I’m an American Baptist because it is the place that brought me home, loved me through single parenthood, taught me what it means to be the spouse of a pastor, allowed me to grow and mature into the person where God calls me to be, and compels and challenges me to see each person around me as a creation of God. I can’t imagine worshipping in a place that doesn’t allow me the freedom to develop my own personal relationship with God, to evolve toward a deeper understanding, and to mature into the person that God is calling me to be. It is the American Baptist church that has given me that opportunity.
I received the gift of faith growing up as the child of a military father. There was only one time when we lived in the same town as my grandparents and other family members. Most of my life was spent at least a couple of states or more – or an ocean – away from my parents’ home town. Church life, however, was a constant. Regardless of where we lived we didn’t miss Sunday school or church. On a military post we had two denominations – Protestant and Catholic. When we were stateside, we would travel to my parents’ home state of Louisiana for summer in my father’s rural hometown. I would share a bed with my widowed grandmother in a small non-air-conditioned room. As a fan moved the hot air in lazy puffs, my grandmother would share her Bible reading at night by reading aloud to me. As I have grown I have realized those nights were the genesis of my faith; a faith that was kindled at age 10 when I committed to Christ in a Sunday school class. That faith has been confirmed, tested and transformed as I’ve aged.
My first experience in an ABCUSA church took place in 2002. I was a single mom supporting four children. I had been participating in a church of another denomination, but was feeling out of place and unsure of my role due to my divorce a few years earlier. I became friends with a group of women who were part of a local American Baptist church. While visiting a friend’s house, I noticed they were starting a Bible study using a book Bad Girls of the Bible. I had previously read the book and asked if I could join the study. I found in these women a group that was supportive and caring. Those relationships led to my becoming involved with activities at their church. I was given opportunities there, such as helping out with the Wednesday night elementary girls group, working on Vacation Bible School, in addition to attending worship services. The church made sure my children were able to attend the Central Region ABC summer camps when the cost was beyond my budget. They supported me spiritually, emotionally and financially while I completed my teaching degree. They continue to pray and care for me to this day – even though I no longer live in the same town.

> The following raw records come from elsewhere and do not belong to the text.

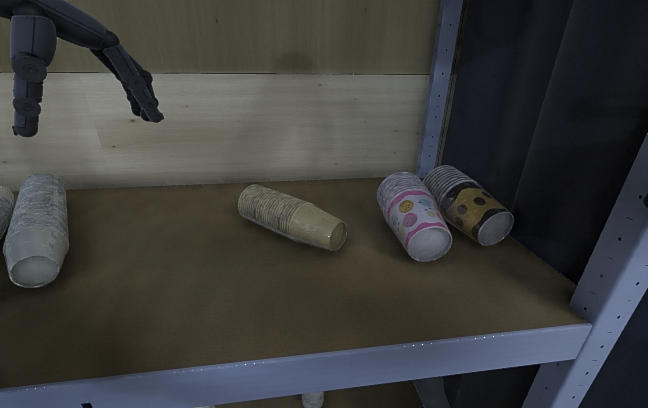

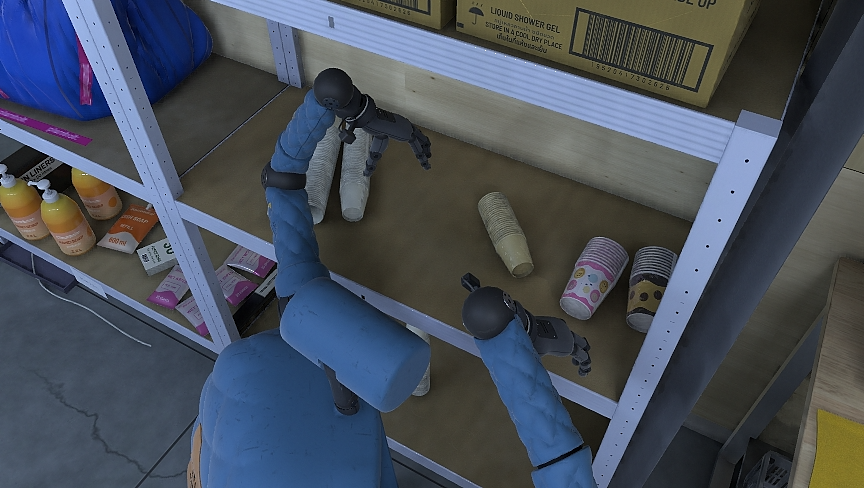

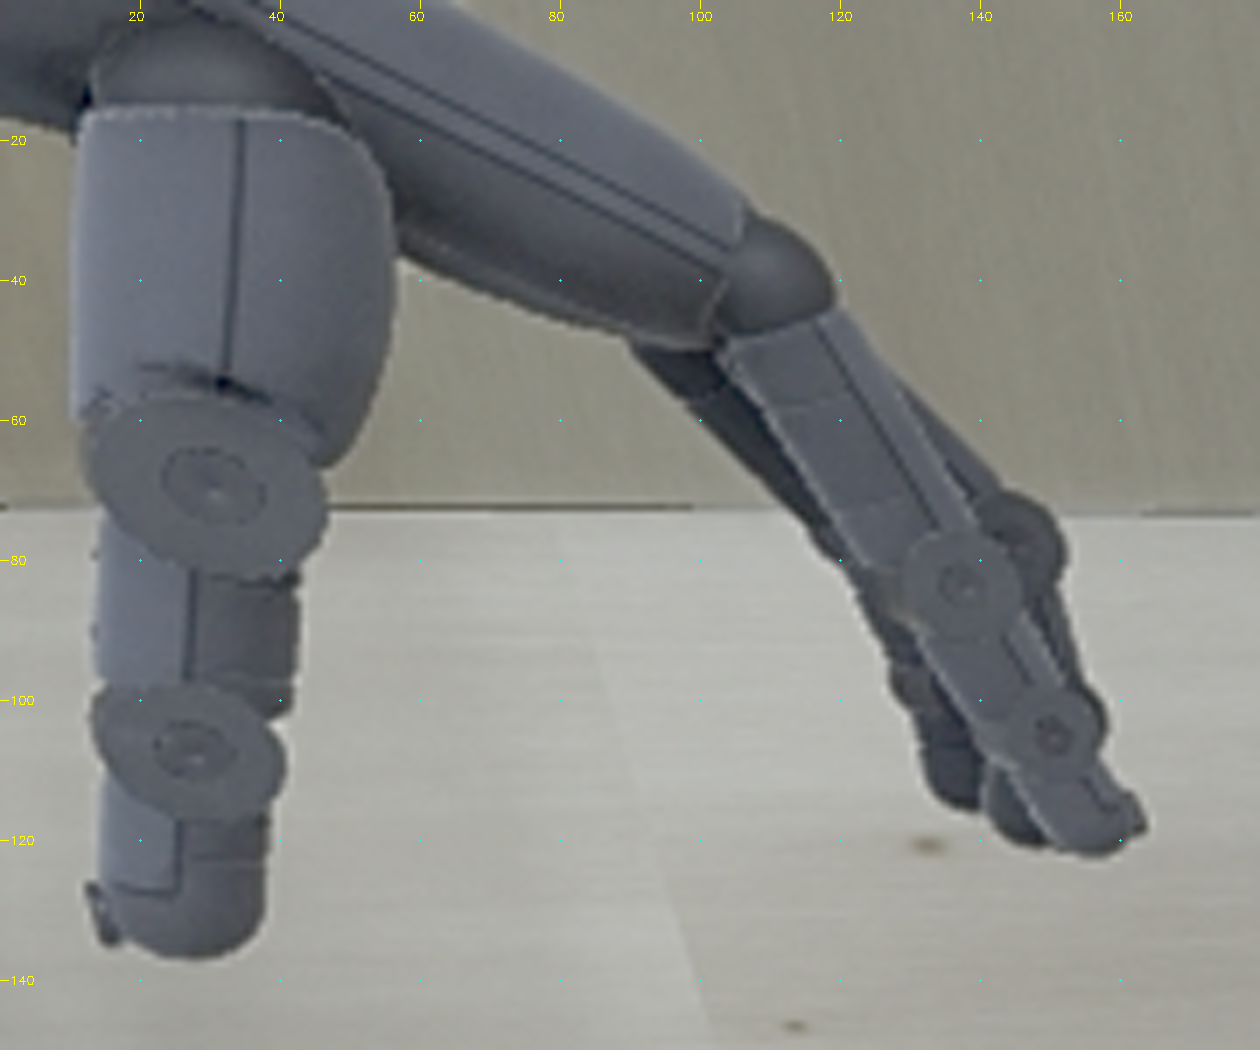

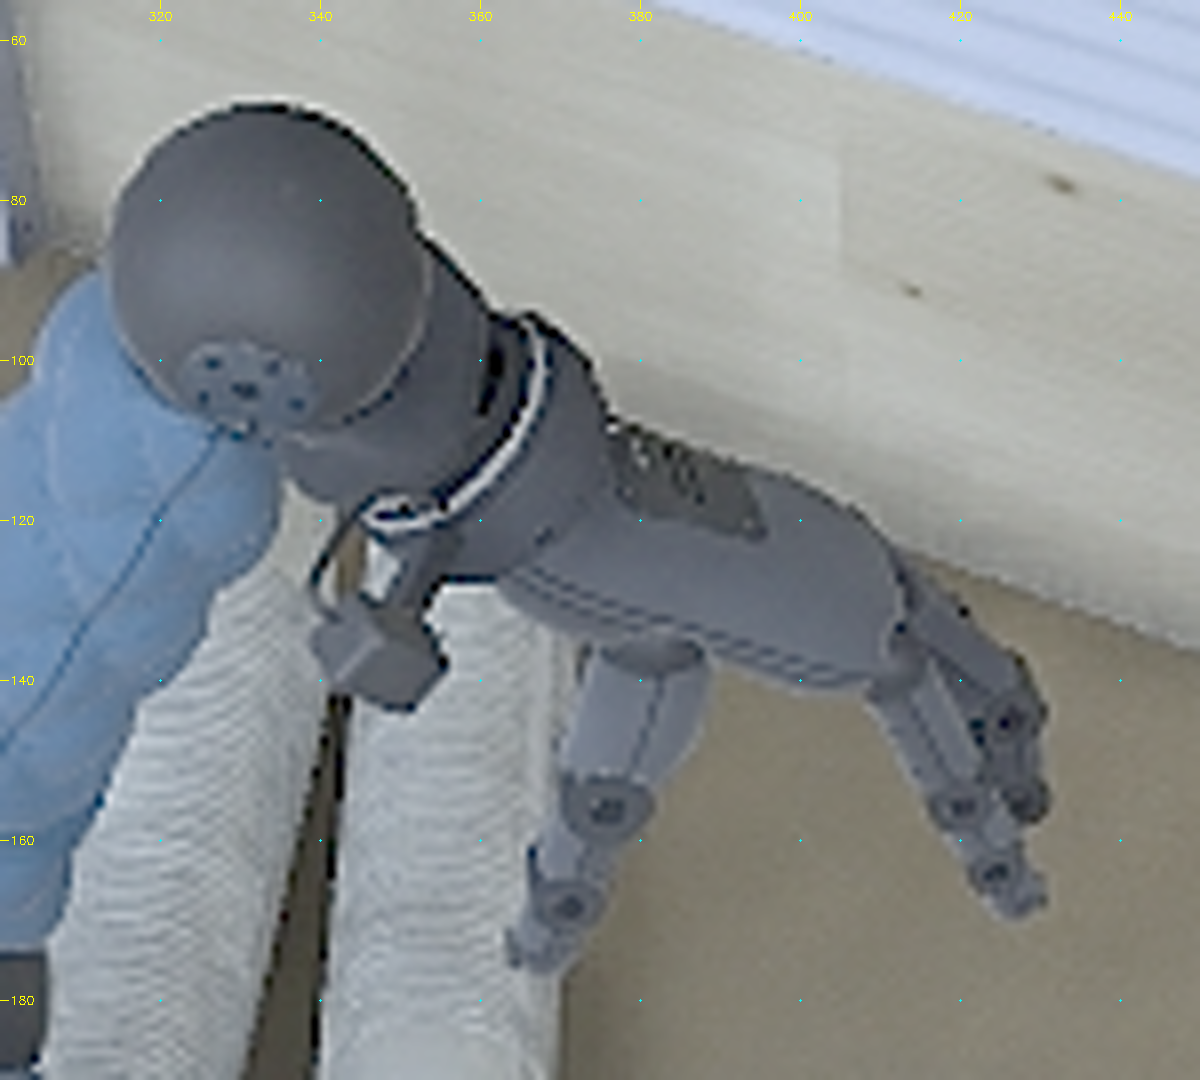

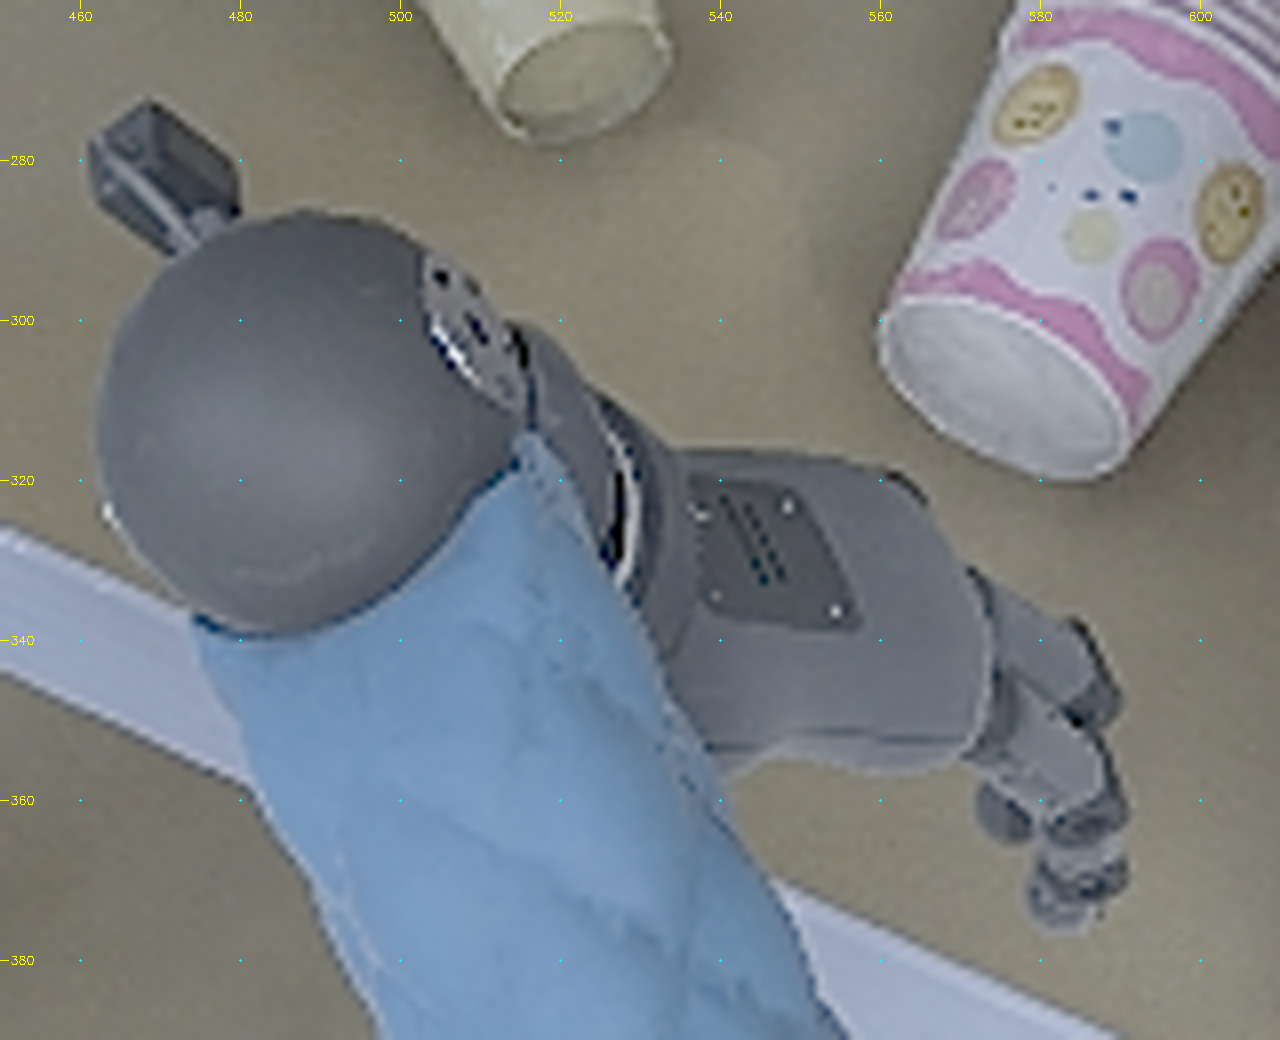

I think the greatest challenge facing the church today is accepting change – understanding that the church has been changing ever since Jesus died on the cross. Part of the challenge is letting go of what we think “church” should sound and look like. Another part of the challenge comes with learning how to be open to ministering in a way that shows our desire to be the hands and feet of Christ.
I pray for my husband and family. I also pray for children – the children in my classroom, the children in my town, the young girls and women I’ve gotten to know through my association with ABWM. I pray that I am able to follow where God is leading me, even though I don’t always understand the purpose behind all the things that end up in my lap.
I struggle the most with time. I really envisioned myself as having a great personal daily time with God when my children were grown, and I had so much time to myself. So much has been brought into my life in the past decade that I still struggle with identifying a consistent time each day when I can stop to reflect, listen and pray. My biggest struggle as a woman is that I am regularly challenged as I seek to structure my life to create and maintain a healthy balance between faith, family and work.
I am most passionate about the importance of ministry to women of all ages across the world. I have become aware of this perspective while serving for the past three years on the National Board of ABWM. My awareness began with the Break the Chains campaign, through which American Baptist Women raised money to help women and young girls trapped in human trafficking. Through joining with ABWM I have learned more about the plight of women across the Asian, African and North American continents. I think of young women who aren’t able to go to school due to simple hygiene needs or because of school tuition/uniform requirements. Beyond that, I’ve learned about young women who are denied opportunities and educational options merely because of their gender. I have a growing awareness that there are women in our country who fail to reach the potential that God seeks for them, and that we as women – as the church – have an obligation to support and empower these women. I find my passion growing in my concern for these women, and wanting to help change their plight.
I think that 10 years from now churches will most likely continue to struggle with their identity and mission. I believe that over the next 10 years successful churches will be working to more clearly identify and act upon their mission, becoming more integral in the life of their communities.